Peki, para her şey midir? Parası olan futbolda her şeye sahip olabilir mi? Şüphesiz ki, futbolcular bu işi sadece para kazanmak için yapabiliyor. En çok parası olan en iyi adamlarla oynuyor. En çok parayı kazanmak isteyen ise en büyük takımlara transfer olmak için çabalıyor. Bu aynanın görünen ve herkes tarafından bilinen kısmıdır. Bir de madalyonun öbür yüzü vardır.
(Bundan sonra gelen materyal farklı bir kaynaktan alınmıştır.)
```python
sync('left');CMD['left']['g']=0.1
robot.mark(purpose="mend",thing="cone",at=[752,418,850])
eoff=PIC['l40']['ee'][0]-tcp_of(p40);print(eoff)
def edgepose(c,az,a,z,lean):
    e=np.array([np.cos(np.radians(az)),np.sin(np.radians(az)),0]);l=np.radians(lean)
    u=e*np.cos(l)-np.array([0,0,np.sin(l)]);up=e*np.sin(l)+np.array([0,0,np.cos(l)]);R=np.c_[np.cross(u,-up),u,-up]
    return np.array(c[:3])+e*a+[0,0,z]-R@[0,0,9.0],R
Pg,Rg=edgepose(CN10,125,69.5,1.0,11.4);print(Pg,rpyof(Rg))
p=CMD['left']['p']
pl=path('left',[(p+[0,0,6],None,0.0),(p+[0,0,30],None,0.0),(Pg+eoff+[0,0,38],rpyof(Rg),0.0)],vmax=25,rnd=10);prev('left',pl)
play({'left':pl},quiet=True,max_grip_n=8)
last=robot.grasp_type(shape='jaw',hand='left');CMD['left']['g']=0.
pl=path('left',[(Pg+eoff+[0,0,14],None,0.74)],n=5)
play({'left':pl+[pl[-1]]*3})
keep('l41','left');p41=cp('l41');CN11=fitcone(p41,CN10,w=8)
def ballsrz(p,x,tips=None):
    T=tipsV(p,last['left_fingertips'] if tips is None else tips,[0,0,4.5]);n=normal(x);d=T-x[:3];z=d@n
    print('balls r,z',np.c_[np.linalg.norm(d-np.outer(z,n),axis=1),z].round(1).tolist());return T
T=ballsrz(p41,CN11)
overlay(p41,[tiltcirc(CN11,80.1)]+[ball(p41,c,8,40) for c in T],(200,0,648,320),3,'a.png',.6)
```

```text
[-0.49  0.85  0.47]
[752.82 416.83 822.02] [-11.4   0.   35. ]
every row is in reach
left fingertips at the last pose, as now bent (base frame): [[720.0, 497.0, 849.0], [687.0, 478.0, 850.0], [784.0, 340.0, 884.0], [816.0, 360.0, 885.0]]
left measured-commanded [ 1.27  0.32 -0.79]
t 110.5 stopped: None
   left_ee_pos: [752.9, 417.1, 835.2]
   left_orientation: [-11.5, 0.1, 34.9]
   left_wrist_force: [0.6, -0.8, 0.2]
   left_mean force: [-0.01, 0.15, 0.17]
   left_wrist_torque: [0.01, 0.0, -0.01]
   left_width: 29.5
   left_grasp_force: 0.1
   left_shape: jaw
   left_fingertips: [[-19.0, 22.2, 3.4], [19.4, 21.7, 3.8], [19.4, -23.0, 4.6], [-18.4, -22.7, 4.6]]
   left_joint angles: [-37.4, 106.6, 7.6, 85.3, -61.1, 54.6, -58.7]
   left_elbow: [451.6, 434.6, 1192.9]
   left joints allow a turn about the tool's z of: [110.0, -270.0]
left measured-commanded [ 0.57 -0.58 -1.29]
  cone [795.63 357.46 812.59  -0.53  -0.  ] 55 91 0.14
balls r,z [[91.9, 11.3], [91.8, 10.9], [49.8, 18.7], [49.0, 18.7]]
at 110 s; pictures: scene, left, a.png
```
Bir kulüp olarak en iyi şartlara ve istediğiniz futbolcuyu satın alabilecek güce sahipsinizdir. Ama kimi futbolcuyu satın alamazsınız. Paranız yetmediği için değil, almak istediğiniz futbolcu kendini tek bir yere ait hissettiği içindir. Cümlenin bittiği bu bölümde Francesco Totti başlar.
*
Eğer Totti sakatsa, cezalıysa ya da herhangi bir sebepten oynamıyorsa Roma taraftarı “No Totti No Party” pankartını açar. Çünkü Totti olmadan ne parti olur ne de futbol… Roma’da Totti’ye Roma’nın Mitolojik Tanrılarından futbol içinde gönderilmiş elçisi olarak bakılır. Abartı olarak gelebilir -ki bana göre abartı- ama bu gerçeği değiştiremeyiz. Evlerin duvarlarında Totti motiflerine rastlamak mümkündür. Hediyelik eşyalar, mekanlar ve evlerdeki posterlerden ziyade dövmeleri, duvar süslemeleri vs. bir çok figür Roma sokaklarında vardır.
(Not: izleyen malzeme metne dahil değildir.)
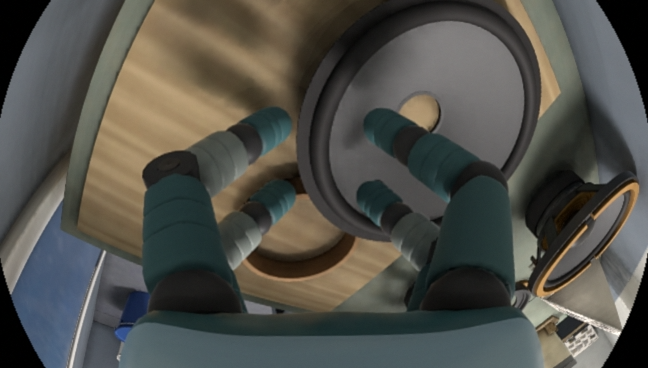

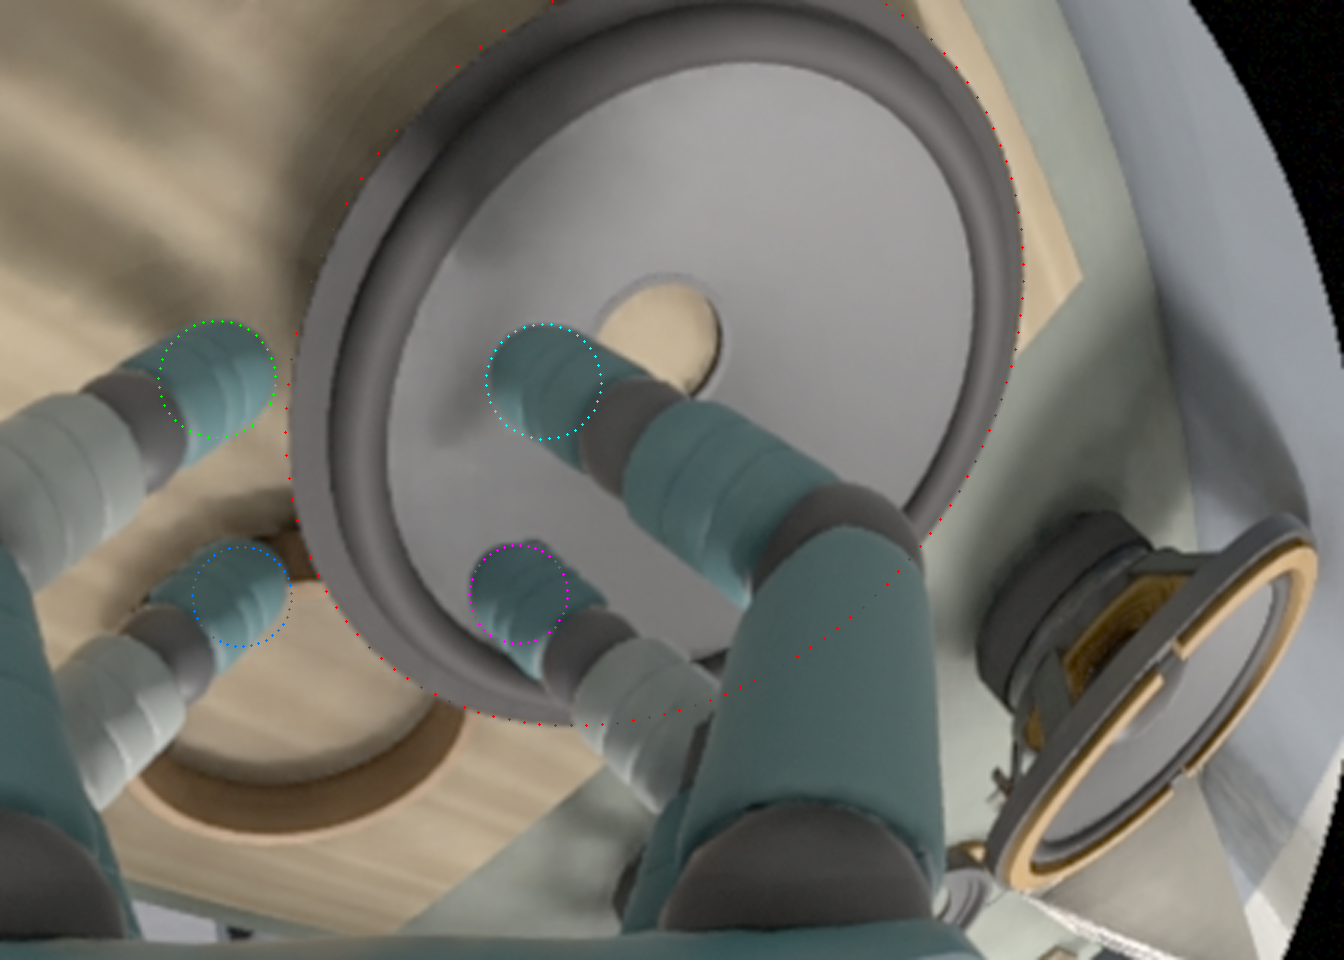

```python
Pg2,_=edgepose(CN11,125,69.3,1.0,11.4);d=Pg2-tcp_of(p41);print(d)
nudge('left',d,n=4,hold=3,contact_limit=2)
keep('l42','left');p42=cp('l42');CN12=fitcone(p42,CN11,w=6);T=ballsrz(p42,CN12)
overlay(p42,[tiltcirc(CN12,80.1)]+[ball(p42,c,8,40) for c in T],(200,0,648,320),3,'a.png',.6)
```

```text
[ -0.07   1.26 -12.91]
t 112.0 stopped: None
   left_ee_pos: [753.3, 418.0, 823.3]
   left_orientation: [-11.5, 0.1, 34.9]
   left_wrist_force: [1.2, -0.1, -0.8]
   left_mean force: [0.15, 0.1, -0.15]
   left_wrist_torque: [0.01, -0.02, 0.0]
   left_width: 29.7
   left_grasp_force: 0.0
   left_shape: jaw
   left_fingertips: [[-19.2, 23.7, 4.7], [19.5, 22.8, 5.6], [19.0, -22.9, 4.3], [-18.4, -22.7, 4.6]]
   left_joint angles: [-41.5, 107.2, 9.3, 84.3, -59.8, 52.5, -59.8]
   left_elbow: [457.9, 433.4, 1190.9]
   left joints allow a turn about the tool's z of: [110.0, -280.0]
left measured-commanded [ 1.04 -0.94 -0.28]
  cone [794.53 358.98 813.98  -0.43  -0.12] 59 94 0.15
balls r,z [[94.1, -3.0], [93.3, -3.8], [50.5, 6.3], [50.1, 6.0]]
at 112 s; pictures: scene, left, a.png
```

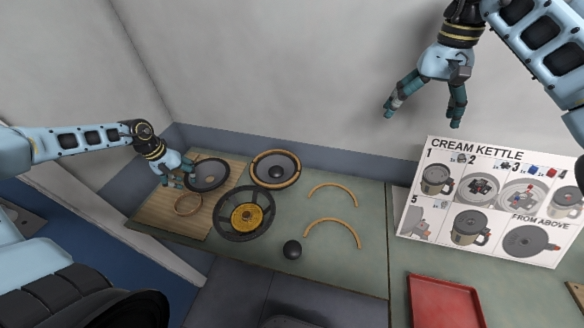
Futbola başladığı günden bu güne kadar hep Roma forması için mücadele etmiştir. Seveni kadar sevmeyeni de çoktur. Agresif, çirkef, sinirli, saygısız vb. etiketleri birçok kişi tarafından almıştır. Haklılık payları vardır. Totti iyi bir futbolcu olduğu kadar çirkeflikleri de vardır.
Ama Totti’de olan aidiyet duygusu dünyada eşi benzeri olmayan bir biat örneği sergiler. Bir dönem Real Madrid tarafından teklif geldiğinde “Real Madrid beni para ile satın alamayacağını iyi bilir.” sözünü söyleyerek Roma taraftarı için bir ilah olmuştur çoktan… Her ne kadar daha sonradan “Roma dışında bir takımda oynamak istersem bu Real Madrid olur” demiş olsa bile, bir an olsun ayrılmayı kafasından geçirmemiştir.
Totti’nin Fıkraları adı altında bir kitap çıkardı. Kitabın ilk serisi 1 milyon satarken 2. baskısı da hemen hatırı sayılı bir satışa ulaşmıştı. Bütün gelir yardıma muhtaç çocuklara bağışlandı. Roma’nın “Altın Çocuğu” olarak anıldı. “Güzelliğin sahaya indiği an Totti’nin kramponlarını giydiği andır” rivayetine konu olmuş ve belki tarihe geçecek Trapattoni sözü ile yere göğe sığdırılamamıştır.
Her futbolsever takımında bir Totti görmek ister. Sebebi ise bu işe profesyonellikten ziyade o takımın taraftarı olarak bakan savaşçı futbolcuya kimse hayır demez. Yetenek, hırs, asalet ve deliliğin ortak noktasında 10 numaralı formasıyla Totti vardır.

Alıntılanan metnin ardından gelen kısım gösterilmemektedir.